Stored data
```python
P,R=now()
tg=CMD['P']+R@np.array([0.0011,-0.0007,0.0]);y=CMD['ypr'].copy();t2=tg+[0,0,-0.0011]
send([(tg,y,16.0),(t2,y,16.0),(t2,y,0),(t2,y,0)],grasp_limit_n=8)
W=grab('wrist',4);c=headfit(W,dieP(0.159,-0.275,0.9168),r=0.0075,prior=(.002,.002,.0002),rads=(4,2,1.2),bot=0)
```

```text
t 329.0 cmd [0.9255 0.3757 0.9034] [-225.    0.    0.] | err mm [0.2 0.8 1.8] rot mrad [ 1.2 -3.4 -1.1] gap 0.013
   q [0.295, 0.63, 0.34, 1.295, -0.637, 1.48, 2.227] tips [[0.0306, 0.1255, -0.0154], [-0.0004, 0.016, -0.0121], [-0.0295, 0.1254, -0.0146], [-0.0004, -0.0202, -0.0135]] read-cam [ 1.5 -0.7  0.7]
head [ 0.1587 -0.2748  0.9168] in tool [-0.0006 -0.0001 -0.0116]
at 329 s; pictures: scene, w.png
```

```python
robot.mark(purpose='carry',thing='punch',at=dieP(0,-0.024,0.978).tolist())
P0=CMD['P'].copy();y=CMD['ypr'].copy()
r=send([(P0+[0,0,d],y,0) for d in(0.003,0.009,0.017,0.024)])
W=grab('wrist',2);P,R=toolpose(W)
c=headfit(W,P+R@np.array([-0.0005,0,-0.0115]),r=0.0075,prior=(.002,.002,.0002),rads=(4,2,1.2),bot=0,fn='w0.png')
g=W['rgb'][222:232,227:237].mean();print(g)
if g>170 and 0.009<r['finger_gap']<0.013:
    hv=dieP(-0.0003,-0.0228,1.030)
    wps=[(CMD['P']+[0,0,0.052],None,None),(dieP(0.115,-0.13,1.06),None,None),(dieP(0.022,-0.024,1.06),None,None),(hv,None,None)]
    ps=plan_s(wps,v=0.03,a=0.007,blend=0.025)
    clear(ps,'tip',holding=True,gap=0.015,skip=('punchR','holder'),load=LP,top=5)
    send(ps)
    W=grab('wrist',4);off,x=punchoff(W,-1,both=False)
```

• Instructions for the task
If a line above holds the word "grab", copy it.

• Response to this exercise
W=grab('wrist',4);c=headfit(W,dieP(0.159,-0.275,0.9168),r=0.0075,prior=(.002,.002,.0002),rads=(4,2,1.2),bot=0)
W=grab('wrist',2);P,R=toolpose(W)
    W=grab('wrist',4);off,x=punchoff(W,-1,both=False)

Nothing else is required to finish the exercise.